An employee who leaves work for personal reasons is not deemed to have left work voluntarily with good cause. Brady, supra, 152 N.J. at 213; Rider Coll. v. Bd. of Review, 167 N.J. Super. 42, 47-48 (App. Div. 1979). "Mere dissatisfaction with working conditions which are not shown to be abnormal or do not affect health, does not constitute cause for leaving work voluntarily." Domenico, supra, 192 N.J. Super. at 288 (quoting Medwick v. Bd. of Review, 69 N.J. Super. 338, 345 (App. Div. 1961)). "'The decision to leave unemployment must be compelled by real, substantial and reasonable circumstances . . . attributable to the work.'" Fernandez v. Bd. of Review, 304 N.J. Super. 603, 606 (App. Div. 1997) (quoting Domenico, supra, 192 N.J. Super. at 288). "[I]t is the employee's responsibility to do what is necessary and reasonable in order to remain employed." Domenico, supra, 192 N.J. Super. at 288 (citing Condo v. Bd. of Review, 158 N.J. Super. 172, 175 (1978)).
A claimant who leaves work for medical reasons may qualify for unemployment benefits when the claimant submits unequivocal medical evidence that the work caused or aggravated the health problem.
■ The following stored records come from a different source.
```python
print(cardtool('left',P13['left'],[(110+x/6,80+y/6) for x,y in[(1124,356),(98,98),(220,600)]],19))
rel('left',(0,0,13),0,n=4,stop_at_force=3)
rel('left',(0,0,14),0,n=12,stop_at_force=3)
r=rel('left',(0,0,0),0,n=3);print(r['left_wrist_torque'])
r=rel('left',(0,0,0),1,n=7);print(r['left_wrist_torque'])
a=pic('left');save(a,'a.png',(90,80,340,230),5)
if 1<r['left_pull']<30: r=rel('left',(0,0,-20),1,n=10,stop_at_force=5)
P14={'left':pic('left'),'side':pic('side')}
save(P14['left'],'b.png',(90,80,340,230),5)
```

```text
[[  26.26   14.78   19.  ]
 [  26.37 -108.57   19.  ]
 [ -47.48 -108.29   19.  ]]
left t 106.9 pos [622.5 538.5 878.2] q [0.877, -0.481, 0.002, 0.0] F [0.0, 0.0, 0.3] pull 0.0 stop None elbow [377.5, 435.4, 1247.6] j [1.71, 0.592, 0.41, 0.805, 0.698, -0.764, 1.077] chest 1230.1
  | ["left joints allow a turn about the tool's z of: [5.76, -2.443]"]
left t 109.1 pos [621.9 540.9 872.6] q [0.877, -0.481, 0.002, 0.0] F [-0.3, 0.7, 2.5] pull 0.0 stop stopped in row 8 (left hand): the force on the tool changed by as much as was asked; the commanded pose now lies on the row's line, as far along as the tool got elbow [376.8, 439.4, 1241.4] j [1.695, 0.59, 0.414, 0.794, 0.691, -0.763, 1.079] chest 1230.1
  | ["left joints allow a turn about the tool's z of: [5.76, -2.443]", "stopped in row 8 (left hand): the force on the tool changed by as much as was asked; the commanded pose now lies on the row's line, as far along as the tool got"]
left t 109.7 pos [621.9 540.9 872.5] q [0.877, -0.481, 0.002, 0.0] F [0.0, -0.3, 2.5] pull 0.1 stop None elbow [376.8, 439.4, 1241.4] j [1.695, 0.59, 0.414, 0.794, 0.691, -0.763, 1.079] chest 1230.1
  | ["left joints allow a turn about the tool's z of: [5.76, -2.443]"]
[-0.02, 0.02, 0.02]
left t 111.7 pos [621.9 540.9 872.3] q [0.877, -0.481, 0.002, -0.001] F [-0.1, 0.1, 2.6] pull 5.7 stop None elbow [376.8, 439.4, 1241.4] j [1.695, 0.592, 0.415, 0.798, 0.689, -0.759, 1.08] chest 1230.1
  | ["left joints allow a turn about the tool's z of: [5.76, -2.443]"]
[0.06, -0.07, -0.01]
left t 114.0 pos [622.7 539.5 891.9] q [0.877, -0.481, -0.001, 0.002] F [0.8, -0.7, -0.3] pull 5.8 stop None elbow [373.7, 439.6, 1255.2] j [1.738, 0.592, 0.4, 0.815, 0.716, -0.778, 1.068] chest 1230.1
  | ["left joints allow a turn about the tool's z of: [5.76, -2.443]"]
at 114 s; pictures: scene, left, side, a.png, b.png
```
Wojcik v. Bd. of Review, 58 N.J. 341, 344 (1971) (finding doctor's equivocal statement that work "may" have aggravated claimant's condition insufficient to support claim); Israel v. Bally's Park Place, Inc., 2 83 N.J. Super. 1, 6 (App. Div. 1995) (where an employee asserts that voluntary separation resulted from detrimental effects on health, entitlement to unemployment benefits requires a showing by "adequate medical evidence" that the work environment aggravated the illness), certif. denied, 143 N.J. 326 (1996); Brown v. Bd. of Review, 117 N.J. Super. 399, 404 (App. Div. 1971) (finding claimant's "conclusory statements" that his work aggravated his medical condition insufficient to support claim); N.J.A.C. 12:17-9.3(d) (noting that "medical certification shall be required to support a finding of good cause attributable to work").
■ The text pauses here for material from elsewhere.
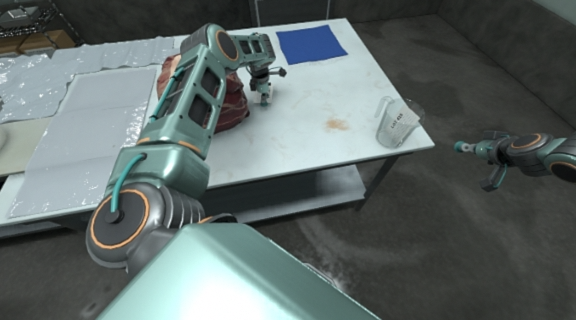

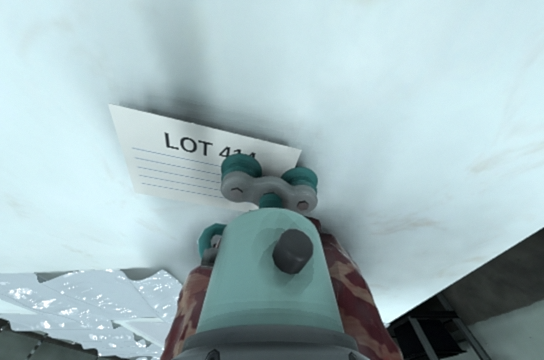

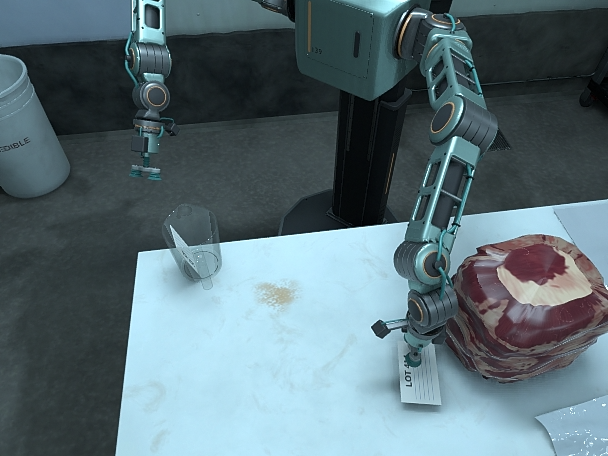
Here, the only support proffered by Monaco was the consultation report of his doctor wherein Monaco reported to his doctor that he "has been feeling kind of distraught and sad after an incident at work. He said he has been stressed and he has had some abusive statements made to him by workers." These conclusory statements are insufficient to adequately support Monaco's claim. Here, the only evidence offered is an uncertified consultation report from his doctor that unquestionably fails to meet the standard of proof.
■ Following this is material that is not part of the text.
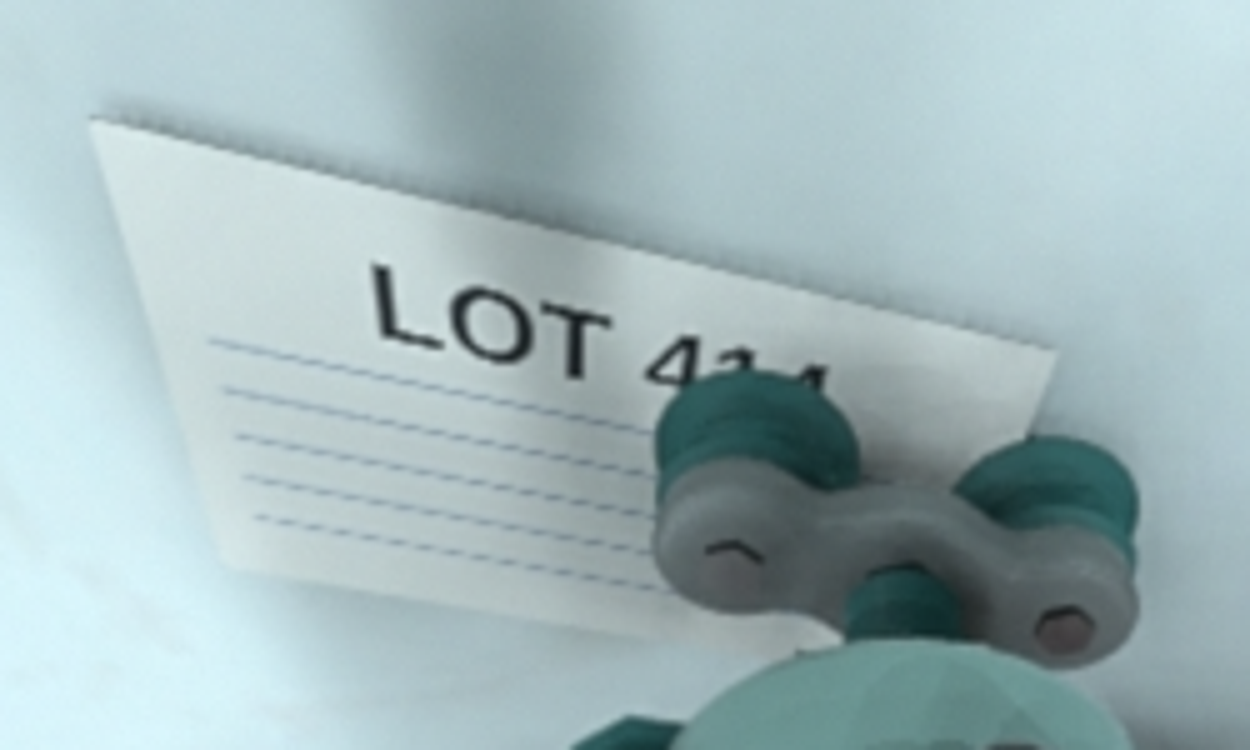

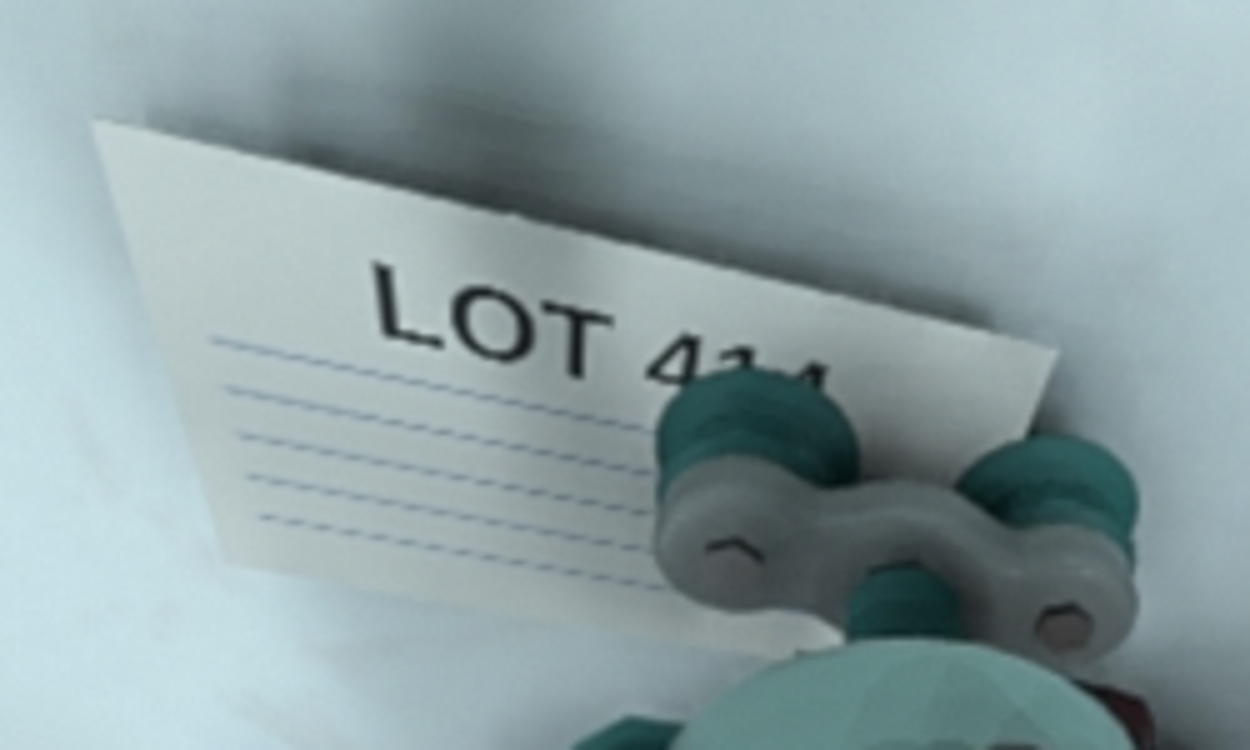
Monaco failed to carry his burden of proving that he did what was reasonable and necessary to remain employed. We affirm the denial of benefits for the reasons expressed by the Board, which were supported by substantial, credible evidence in the record. R. 2:11-3(e)(1)(D).
Affirmed.
I hereby certify that the foregoing is a true copy of the original on file in my office.